Let $\mathfrak{so}_n(\mathbb{R})$ be the Lie algebra of real skew symmetric matrices. The natural basis representation of this algebra is given by,
$$ \Delta_{i,j} = E_{i,j}-E_{j,i},\quad 1\leq i<j\leq n, $$
where $E_{i,j}\in\mathfrak{gl}_n(\mathbb{R})$ is the matrix whose elements are $0$ except for the $(i,j)$th which is $1$. This basis descibe the infinitesimal rotations.
Questions: Is there other irreducible matrix representations of $\mathfrak{so}_n(\mathbb{R})$ in $\mathfrak{gl}_n(\mathbb{R})$ ? If yes, how to identify the canonical representation above among all representations ?
Thank you.
I'll consider all representations $\mathfrak{so}_n(\mathbf{R})\to\mathfrak{gl}_n(\mathbf{R})$, not only irreducible ones.
Of course there's no uniqueness (for $n\ge 2$) since you can conjugate the standard representation by a fixed matrix in $\mathrm{GL}_n(\mathbf{R})$. Also, you can consider the identity representation (which for $n\ge 2$ is not the standard one and is not irreducible). Nevertheless, for $n\notin\{2,4,8\}$, this are the only representations.
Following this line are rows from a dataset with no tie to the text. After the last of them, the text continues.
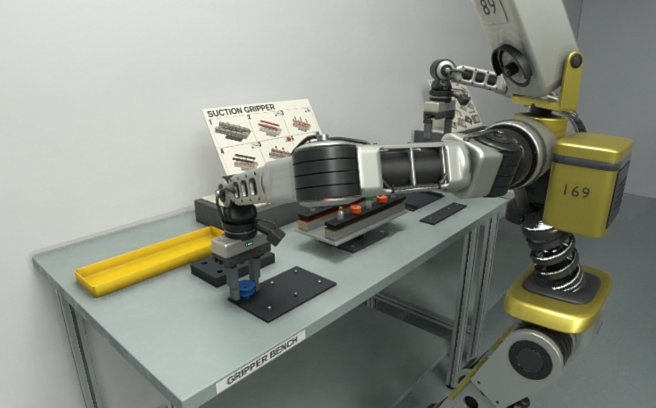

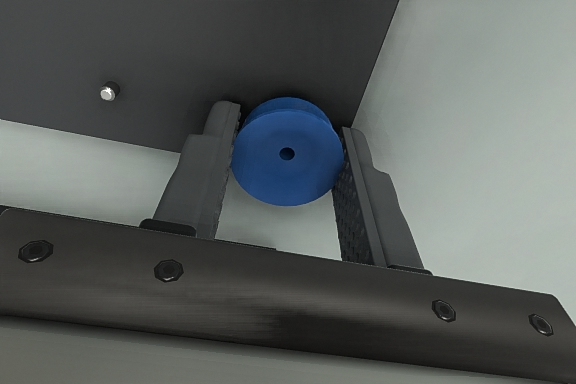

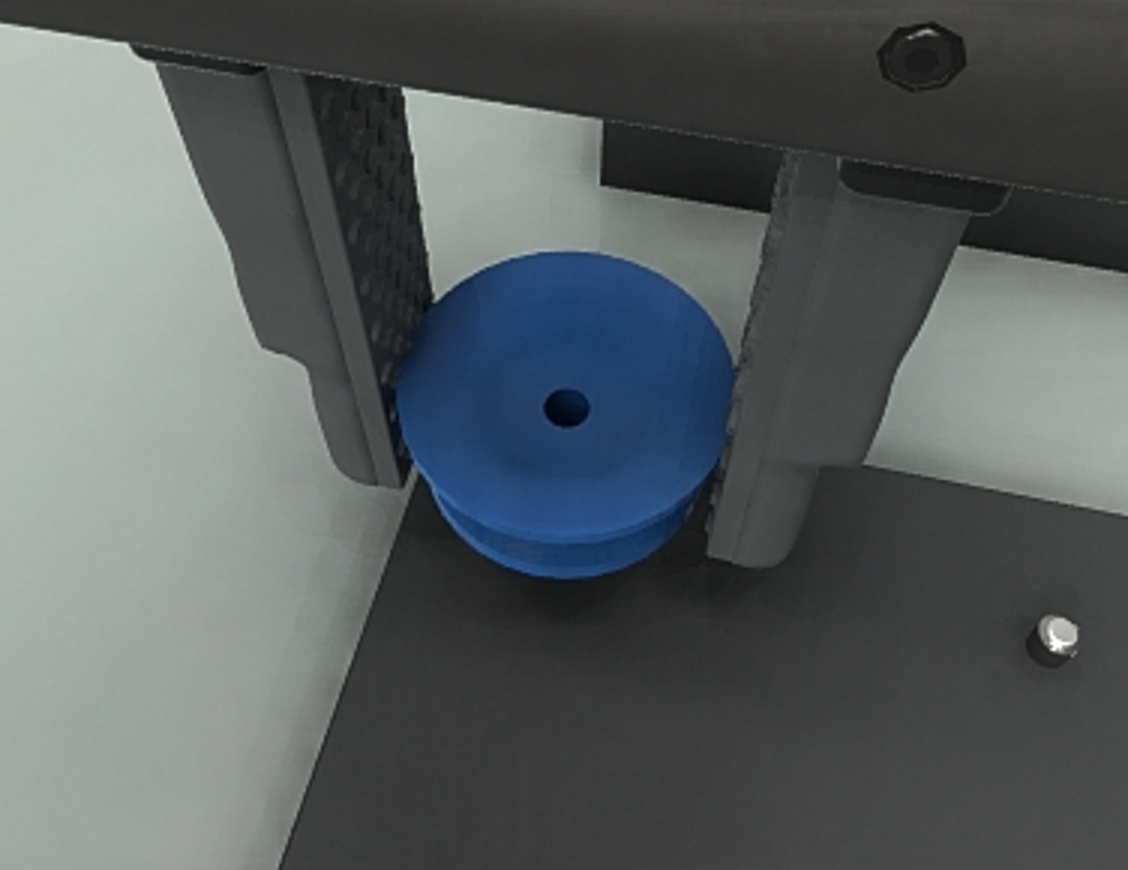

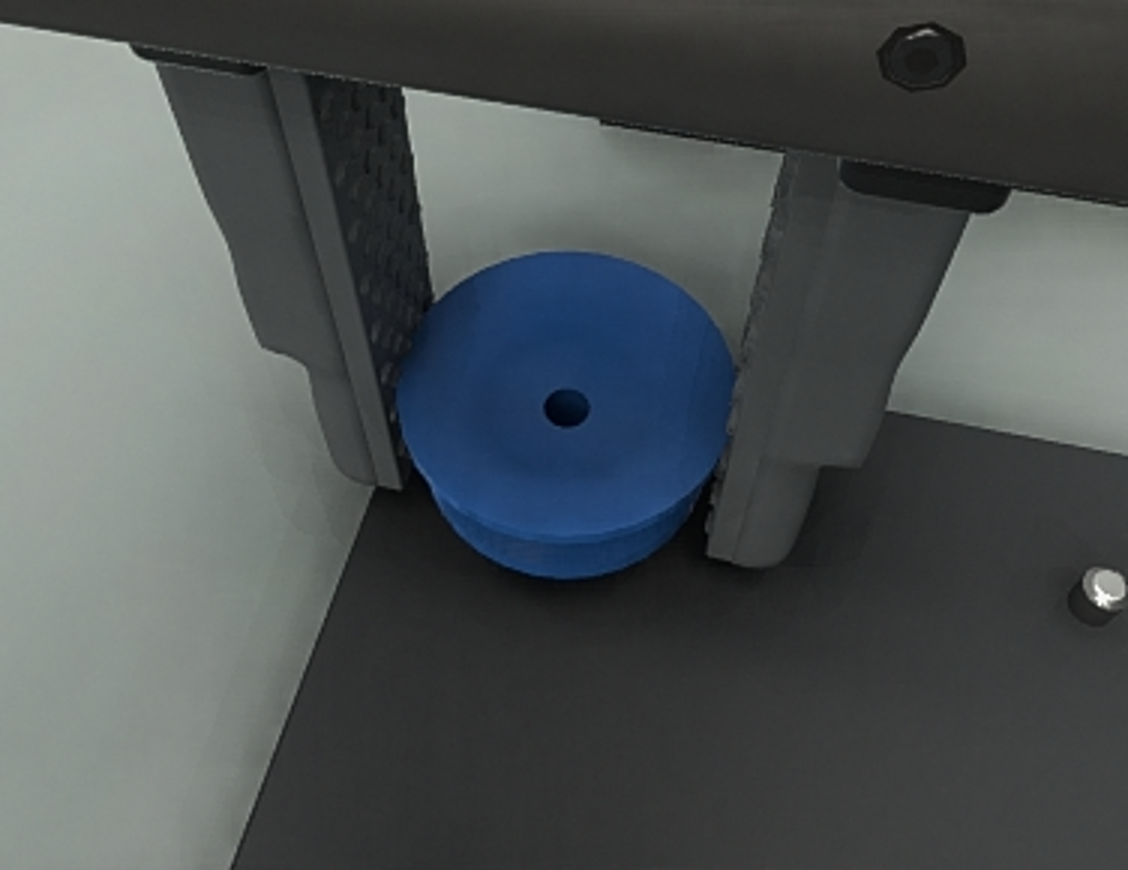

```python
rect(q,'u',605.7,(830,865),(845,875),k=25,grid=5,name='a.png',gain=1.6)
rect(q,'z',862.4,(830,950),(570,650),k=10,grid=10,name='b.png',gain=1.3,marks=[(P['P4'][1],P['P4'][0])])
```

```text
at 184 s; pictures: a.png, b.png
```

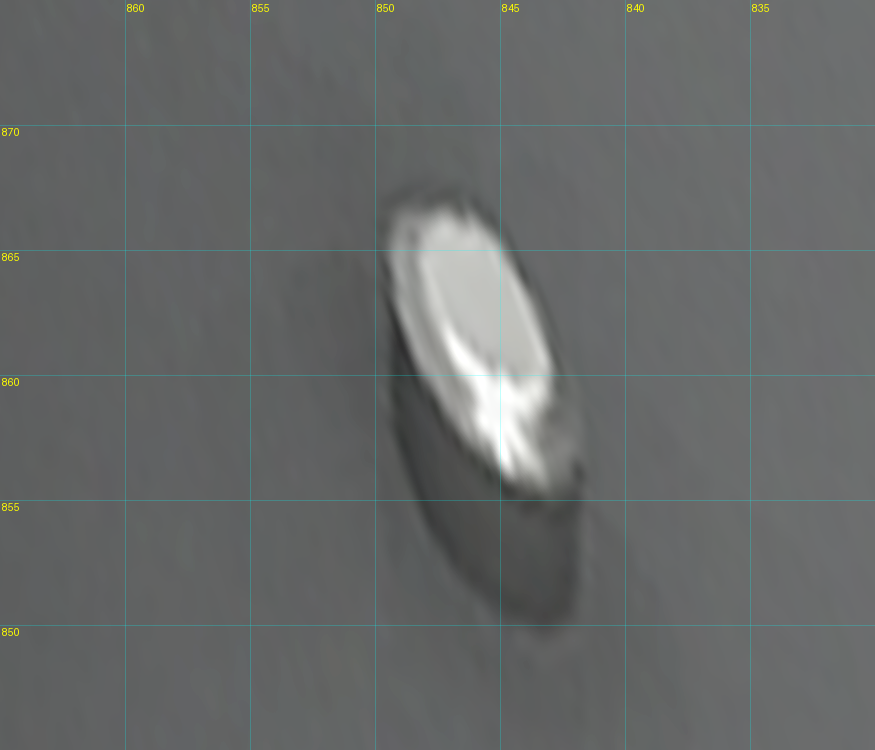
To show that this is the case, first assume $n\ge 3$. Let $f:\mathfrak{so}_n(\mathbf{R})\to\mathfrak{gl}_n(\mathbf{R})$ be a nontrivial $n$-dimensional representation. Then it induces a nontrivial continuous representation $f':\mathrm{Spin}(n)\to\mathrm{GL}_n(\mathbf{R})$. Since $n\ge 3$, $\mathrm{Spin}(n)$, the two-fold (simply) connected covering of $\mathrm{SO}(n)$ (with kernel $Y_n$, is compact, so after conjugation we can suppose that the image of $f'$ preserves a the standard scalar product. Hence, by connectedness, $f'$ maps into $\mathrm{SO}(n)$. Now exclude $n=4$: this ensures that the only closed normal subgroups of $\mathrm{Spin}(n)$ are the whole group and the subgroups of the center (which has order $2$ if $n$ is odd, $4$ if $n$ is even). Since $f'$ is not trivial, we see that $f':\mathrm{Spin}(n)\to\mathrm{SO}(n)$ is a two-fold covering, say with kernel $Y'$ of order $2$.
I claim, assuming in addition $n\neq 8$, that $Y'=Y_n$. If $n$ is not divisible by $4$, the center of $\mathrm{Spin}(n)$ is cyclic and hence $Y'=Y_n$. If $n$ is divisible by $4$ but not equal to $8$, the automorphism group of $\mathrm{Spin}(n)$ preserves $Y_n$: indeed, it is induced by the action of $\mathrm{O}(n)$. So if $Y'\neq Y_n$ is another central subgroup of order $2$, then $\mathrm{Spin}(n)/Y'$ (which is known as "half-spin group") is not isomorphic to $\mathrm{SO}(n)$. Hence $f'$ induces an automorphism of $\mathrm{SO}(n)$. Hence, after conjugation by some element of $\mathrm{O}(n)$, we have the identity map.
About exceptions $n=2,4,8$:
$n=2$: any one-parameter subgroup yields a representation of $\mathrm{so}(2)$, and most such representation do not preserve a scalar product. Several such representations are irreducible.
$n=4$: we have nontrivial representations factoring through a surjective homomorphism $\mathfrak{so}(4)\to\mathfrak{so}(3)$. The latter has 2 kinds of nontrivial 4-dimensional representations: those non-irreducible ones (1+3 decomposition), and the irreducible ones, whose image can be identified to $\mathbf{SU}(2)$ acting on $\mathbf{C}^2\simeq \mathbf{R}^4$.
$n=8$: "triality": consider the composite representation $\mathrm{Spin}(8)\to\mathrm{SO}(8)\to\mathrm{GL}_8(\mathbf{R})$, and precompose by an automorphism of $\mathrm{Spin}(8)$ that does not preserve $Y_8=\mathrm{Ker}(\mathrm{Spin}(8)\to\mathrm{SO}(8))$. Of course these are (absolutely) irreducible, since the image is $\mathrm{SO}(8)$.